The California Independent System Operator (CAISO), state officials and others are prepared for this summer’s challenge. CAISO also sought and was granted temporary flexibility from the Federal Energy Regulatory Commission to cope with the above challenge. Because of the large percentage of renewables in the CAISO footprint, we’ll see just how electricity and natural gas prices respond given the actual and perceived natural gas supply and pipeline flow constraints. We’ll also be able to measure the performance and market behavior of power generators, natural gas pipeline companies, utility and energy trading companies, assuming oversight from CAISO market monitors and FERC Enforcement.  Hopefully federal and state energy regulators will determine what worked and didn’t work, as they did when Eastern and Midwestern Energy Markets experienced severe cold weather during the winter 2013-2014.

During the winter 2013-2014, demand side management and oil-fired power generators in many Eastern Independent System Operators were called upon to safeguard electric reliability and mitigate electricity costs. Back then, natural gas prices in New England peaked at $78.64/MMBtu, while Transco Z6- NY in New York and non-NY (PJM) rose to $120.70/MMBtu and $123.50/MMBtu, respectively from January 20-22,2014. At that time, no.2 fuel oil was $22.71/MMBtu. On June 3, 2016, Nymex heating oil closed at $1.4881/gallon or $10.54/MMBtu. California has few oil-fired generating resources and the drought has constrained hydropower generation.
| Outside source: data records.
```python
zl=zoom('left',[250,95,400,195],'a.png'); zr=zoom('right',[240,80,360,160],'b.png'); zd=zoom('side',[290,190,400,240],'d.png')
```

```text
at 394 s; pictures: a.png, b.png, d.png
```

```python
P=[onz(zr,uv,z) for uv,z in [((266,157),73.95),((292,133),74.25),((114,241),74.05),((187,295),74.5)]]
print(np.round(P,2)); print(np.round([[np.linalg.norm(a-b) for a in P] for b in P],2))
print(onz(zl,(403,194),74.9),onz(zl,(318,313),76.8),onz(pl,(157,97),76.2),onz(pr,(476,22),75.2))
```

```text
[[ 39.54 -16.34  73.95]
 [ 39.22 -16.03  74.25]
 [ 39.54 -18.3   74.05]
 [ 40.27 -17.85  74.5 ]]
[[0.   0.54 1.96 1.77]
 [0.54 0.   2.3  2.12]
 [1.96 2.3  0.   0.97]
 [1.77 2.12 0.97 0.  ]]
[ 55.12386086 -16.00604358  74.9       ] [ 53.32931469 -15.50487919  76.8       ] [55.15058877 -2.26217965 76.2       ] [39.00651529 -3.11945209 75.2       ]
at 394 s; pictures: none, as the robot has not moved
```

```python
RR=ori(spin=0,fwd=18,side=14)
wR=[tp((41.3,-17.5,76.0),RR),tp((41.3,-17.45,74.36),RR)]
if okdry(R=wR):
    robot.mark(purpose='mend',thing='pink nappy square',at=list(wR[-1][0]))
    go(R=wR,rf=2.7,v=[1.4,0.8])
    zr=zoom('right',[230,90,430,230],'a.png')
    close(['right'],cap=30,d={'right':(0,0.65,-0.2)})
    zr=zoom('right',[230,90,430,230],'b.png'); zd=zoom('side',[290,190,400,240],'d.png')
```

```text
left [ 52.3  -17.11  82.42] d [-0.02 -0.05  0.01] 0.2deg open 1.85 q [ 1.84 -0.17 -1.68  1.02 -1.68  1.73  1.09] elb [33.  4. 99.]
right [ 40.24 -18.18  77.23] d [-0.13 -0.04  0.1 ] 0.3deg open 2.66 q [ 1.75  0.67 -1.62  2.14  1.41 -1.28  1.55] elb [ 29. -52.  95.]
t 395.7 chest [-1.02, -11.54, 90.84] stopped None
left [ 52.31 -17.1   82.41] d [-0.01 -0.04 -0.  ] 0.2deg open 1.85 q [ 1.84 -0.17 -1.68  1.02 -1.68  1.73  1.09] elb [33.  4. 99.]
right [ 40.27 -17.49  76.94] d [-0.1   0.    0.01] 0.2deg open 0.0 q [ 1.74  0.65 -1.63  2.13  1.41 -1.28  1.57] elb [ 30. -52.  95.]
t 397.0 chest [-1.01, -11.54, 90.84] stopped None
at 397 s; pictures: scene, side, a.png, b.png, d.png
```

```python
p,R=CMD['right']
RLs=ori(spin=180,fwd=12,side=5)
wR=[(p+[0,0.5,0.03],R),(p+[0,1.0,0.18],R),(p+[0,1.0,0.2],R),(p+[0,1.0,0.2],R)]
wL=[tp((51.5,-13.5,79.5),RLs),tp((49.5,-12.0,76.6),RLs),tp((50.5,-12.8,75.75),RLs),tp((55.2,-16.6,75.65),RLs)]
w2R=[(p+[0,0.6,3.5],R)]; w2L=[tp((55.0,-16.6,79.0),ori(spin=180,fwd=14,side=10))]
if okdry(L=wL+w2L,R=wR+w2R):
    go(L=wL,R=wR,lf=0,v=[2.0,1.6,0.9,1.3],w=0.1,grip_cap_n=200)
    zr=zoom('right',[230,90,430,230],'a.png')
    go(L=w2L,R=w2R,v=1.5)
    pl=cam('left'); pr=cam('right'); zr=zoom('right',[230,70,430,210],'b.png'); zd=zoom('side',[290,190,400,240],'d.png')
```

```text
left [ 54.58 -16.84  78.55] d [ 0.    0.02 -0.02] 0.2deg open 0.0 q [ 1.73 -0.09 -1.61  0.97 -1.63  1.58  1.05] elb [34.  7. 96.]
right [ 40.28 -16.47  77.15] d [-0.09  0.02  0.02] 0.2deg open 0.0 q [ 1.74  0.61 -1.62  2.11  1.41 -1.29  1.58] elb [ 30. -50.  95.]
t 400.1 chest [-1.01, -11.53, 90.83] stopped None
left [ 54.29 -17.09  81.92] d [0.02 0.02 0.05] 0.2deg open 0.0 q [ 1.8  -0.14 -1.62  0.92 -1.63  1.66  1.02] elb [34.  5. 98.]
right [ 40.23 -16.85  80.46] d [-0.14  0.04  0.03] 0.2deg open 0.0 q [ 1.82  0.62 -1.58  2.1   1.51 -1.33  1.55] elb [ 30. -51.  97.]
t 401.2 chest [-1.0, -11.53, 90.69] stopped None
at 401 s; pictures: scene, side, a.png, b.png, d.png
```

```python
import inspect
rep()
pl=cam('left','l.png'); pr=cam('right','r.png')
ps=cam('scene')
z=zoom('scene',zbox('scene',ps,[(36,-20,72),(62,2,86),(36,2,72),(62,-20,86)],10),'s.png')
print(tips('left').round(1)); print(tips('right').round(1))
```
California is not an isolated case

Many power generators and electric utilities in organized and traditional North American electricity markets are becoming more reliant on abundant and inexpensive natural gas to produce electricity. They all depend on the 400 active underground storage facilities and 300,000+ miles of natural gas pipelines to store and deliver gas molecules to their power generating facilities.  Problems with natural gas infrastructure are not common, but aging infrastructure is a growing concern as the Aliso Canyon leakage demonstrated.  When problems do occur, they can have major impacts immediately on the health and lives of citizens living near the facilities. If natural gas infrastructure is not restored to service then the impacts can affect electric reliability, resilience, electricity and natural gas prices, and the economies of affected States and regions.

For the above reasons, organized electricity market participants (ISO New England, New York ISO, PJM, Mid Continent ISO, SPP, ERCOT) and traditional electric utilities in the Southeast, Southwest and Northwest should be watching the developments in California as well and adopt best practices in their own regions. They should also be concerned about the reliability of their gas deliveries and scrutinizing the safety and operations of natural gas pipelines and storage facilities that serve them.